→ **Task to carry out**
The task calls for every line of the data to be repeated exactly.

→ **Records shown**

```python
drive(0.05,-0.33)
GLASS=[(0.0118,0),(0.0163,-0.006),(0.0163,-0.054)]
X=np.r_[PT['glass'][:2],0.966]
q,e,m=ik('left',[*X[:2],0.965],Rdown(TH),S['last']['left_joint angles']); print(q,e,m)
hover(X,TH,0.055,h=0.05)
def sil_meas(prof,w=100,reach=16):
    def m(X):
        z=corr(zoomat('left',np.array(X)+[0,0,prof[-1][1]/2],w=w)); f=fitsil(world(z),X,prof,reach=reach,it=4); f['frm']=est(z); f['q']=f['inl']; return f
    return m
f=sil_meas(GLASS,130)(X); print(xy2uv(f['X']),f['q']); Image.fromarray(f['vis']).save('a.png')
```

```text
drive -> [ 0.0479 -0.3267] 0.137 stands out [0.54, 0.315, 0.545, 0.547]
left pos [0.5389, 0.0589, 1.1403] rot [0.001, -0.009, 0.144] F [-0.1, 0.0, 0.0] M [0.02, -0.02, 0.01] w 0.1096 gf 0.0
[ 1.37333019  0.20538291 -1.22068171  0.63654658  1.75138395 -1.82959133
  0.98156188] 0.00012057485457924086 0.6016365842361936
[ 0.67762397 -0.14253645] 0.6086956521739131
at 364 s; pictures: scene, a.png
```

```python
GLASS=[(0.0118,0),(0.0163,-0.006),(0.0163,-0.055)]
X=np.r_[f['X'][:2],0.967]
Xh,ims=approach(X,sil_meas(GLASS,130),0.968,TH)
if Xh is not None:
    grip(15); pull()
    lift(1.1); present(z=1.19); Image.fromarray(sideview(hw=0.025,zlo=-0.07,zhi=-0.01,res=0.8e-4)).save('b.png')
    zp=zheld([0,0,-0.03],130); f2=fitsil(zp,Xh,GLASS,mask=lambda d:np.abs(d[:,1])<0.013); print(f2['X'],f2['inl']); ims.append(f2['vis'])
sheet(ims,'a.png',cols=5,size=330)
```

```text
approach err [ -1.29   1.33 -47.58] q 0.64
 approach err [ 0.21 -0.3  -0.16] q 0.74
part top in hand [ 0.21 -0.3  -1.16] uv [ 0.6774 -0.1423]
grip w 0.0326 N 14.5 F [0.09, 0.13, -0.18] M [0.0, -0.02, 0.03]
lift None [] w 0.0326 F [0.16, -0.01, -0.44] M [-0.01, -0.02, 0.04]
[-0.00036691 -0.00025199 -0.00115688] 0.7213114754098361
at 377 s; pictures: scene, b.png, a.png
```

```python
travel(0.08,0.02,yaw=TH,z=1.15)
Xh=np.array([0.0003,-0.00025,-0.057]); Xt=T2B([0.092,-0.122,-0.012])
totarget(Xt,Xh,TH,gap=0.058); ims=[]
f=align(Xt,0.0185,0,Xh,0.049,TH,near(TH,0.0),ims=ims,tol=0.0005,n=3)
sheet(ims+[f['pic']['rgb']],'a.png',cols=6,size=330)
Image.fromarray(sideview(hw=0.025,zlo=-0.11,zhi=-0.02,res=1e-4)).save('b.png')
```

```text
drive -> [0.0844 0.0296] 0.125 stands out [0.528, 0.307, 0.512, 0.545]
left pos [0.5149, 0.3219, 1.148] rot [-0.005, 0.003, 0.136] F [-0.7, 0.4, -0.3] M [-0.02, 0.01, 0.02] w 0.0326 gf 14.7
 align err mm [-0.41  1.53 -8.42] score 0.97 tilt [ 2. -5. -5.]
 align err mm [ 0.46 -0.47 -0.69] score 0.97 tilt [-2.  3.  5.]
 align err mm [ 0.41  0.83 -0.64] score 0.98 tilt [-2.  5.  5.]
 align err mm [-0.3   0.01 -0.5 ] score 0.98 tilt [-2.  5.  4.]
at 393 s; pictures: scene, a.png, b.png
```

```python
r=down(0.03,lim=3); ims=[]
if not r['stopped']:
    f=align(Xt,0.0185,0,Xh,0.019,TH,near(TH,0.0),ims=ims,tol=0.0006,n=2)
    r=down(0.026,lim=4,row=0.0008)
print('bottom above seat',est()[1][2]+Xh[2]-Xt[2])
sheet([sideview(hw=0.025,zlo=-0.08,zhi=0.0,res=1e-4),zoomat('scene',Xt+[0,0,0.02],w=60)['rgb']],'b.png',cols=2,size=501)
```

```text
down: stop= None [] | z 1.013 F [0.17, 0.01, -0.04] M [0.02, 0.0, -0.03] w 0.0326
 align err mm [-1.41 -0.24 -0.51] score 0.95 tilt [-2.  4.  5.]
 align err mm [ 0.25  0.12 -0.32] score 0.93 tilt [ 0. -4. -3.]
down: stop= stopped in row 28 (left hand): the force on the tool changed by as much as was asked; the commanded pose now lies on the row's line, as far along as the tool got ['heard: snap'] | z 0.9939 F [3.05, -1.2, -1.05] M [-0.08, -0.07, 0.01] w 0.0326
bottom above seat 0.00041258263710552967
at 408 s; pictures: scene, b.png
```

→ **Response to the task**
```python
drive(0.05,-0.33)
GLASS=[(0.0118,0),(0.0163,-0.006),(0.0163,-0.054)]
X=np.r_[PT['glass'][:2],0.966]
q,e,m=ik('left',[*X[:2],0.965],Rdown(TH),S['last']['left_joint angles']); print(q,e,m)
hover(X,TH,0.055,h=0.05)
def sil_meas(prof,w=100,reach=16):
    def m(X):
        z=corr(zoomat('left',np.array(X)+[0,0,prof[-1][1]/2],w=w)); f=fitsil(world(z),X,prof,reach=reach,it=4); f['frm']=est(z); f['q']=f['inl']; return f
    return m
f=sil_meas(GLASS,130)(X); print(xy2uv(f['X']),f['q']); Image.fromarray(f['vis']).save('a.png')
```

```text
drive -> [ 0.0479 -0.3267] 0.137 stands out [0.54, 0.315, 0.545, 0.547]
left pos [0.5389, 0.0589, 1.1403] rot [0.001, -0.009, 0.144] F [-0.1, 0.0, 0.0] M [0.02, -0.02, 0.01] w 0.1096 gf 0.0
[ 1.37333019  0.20538291 -1.22068171  0.63654658  1.75138395 -1.82959133
  0.98156188] 0.00012057485457924086 0.6016365842361936
[ 0.67762397 -0.14253645] 0.6086956521739131
at 364 s; pictures: scene, a.png
```

```python
GLASS=[(0.0118,0),(0.0163,-0.006),(0.0163,-0.055)]
X=np.r_[f['X'][:2],0.967]
Xh,ims=approach(X,sil_meas(GLASS,130),0.968,TH)
if Xh is not None:
    grip(15); pull()
    lift(1.1); present(z=1.19); Image.fromarray(sideview(hw=0.025,zlo=-0.07,zhi=-0.01,res=0.8e-4)).save('b.png')
    zp=zheld([0,0,-0.03],130); f2=fitsil(zp,Xh,GLASS,mask=lambda d:np.abs(d[:,1])<0.013); print(f2['X'],f2['inl']); ims.append(f2['vis'])
sheet(ims,'a.png',cols=5,size=330)
```

```text
approach err [ -1.29   1.33 -47.58] q 0.64
 approach err [ 0.21 -0.3  -0.16] q 0.74
part top in hand [ 0.21 -0.3  -1.16] uv [ 0.6774 -0.1423]
grip w 0.0326 N 14.5 F [0.09, 0.13, -0.18] M [0.0, -0.02, 0.03]
lift None [] w 0.0326 F [0.16, -0.01, -0.44] M [-0.01, -0.02, 0.04]
[-0.00036691 -0.00025199 -0.00115688] 0.7213114754098361
at 377 s; pictures: scene, b.png, a.png
```

```python
travel(0.08,0.02,yaw=TH,z=1.15)
Xh=np.array([0.0003,-0.00025,-0.057]); Xt=T2B([0.092,-0.122,-0.012])
totarget(Xt,Xh,TH,gap=0.058); ims=[]
f=align(Xt,0.0185,0,Xh,0.049,TH,near(TH,0.0),ims=ims,tol=0.0005,n=3)
sheet(ims+[f['pic']['rgb']],'a.png',cols=6,size=330)
Image.fromarray(sideview(hw=0.025,zlo=-0.11,zhi=-0.02,res=1e-4)).save('b.png')
```

```text
drive -> [0.0844 0.0296] 0.125 stands out [0.528, 0.307, 0.512, 0.545]
left pos [0.5149, 0.3219, 1.148] rot [-0.005, 0.003, 0.136] F [-0.7, 0.4, -0.3] M [-0.02, 0.01, 0.02] w 0.0326 gf 14.7
 align err mm [-0.41  1.53 -8.42] score 0.97 tilt [ 2. -5. -5.]
 align err mm [ 0.46 -0.47 -0.69] score 0.97 tilt [-2.  3.  5.]
 align err mm [ 0.41  0.83 -0.64] score 0.98 tilt [-2.  5.  5.]
 align err mm [-0.3   0.01 -0.5 ] score 0.98 tilt [-2.  5.  4.]
at 393 s; pictures: scene, a.png, b.png
```

```python
r=down(0.03,lim=3); ims=[]
if not r['stopped']:
    f=align(Xt,0.0185,0,Xh,0.019,TH,near(TH,0.0),ims=ims,tol=0.0006,n=2)
    r=down(0.026,lim=4,row=0.0008)
print('bottom above seat',est()[1][2]+Xh[2]-Xt[2])
sheet([sideview(hw=0.025,zlo=-0.08,zhi=0.0,res=1e-4),zoomat('scene',Xt+[0,0,0.02],w=60)['rgb']],'b.png',cols=2,size=501)
```

```text
down: stop= None [] | z 1.013 F [0.17, 0.01, -0.04] M [0.02, 0.0, -0.03] w 0.0326
 align err mm [-1.41 -0.24 -0.51] score 0.95 tilt [-2.  4.  5.]
 align err mm [ 0.25  0.12 -0.32] score 0.93 tilt [ 0. -4. -3.]
down: stop= stopped in row 28 (left hand): the force on the tool changed by as much as was asked; the commanded pose now lies on the row's line, as far along as the tool got ['heard: snap'] | z 0.9939 F [3.05, -1.2, -1.05] M [-0.08, -0.07, 0.01] w 0.0326
bottom above seat 0.00041258263710552967
at 408 s; pictures: scene, b.png
```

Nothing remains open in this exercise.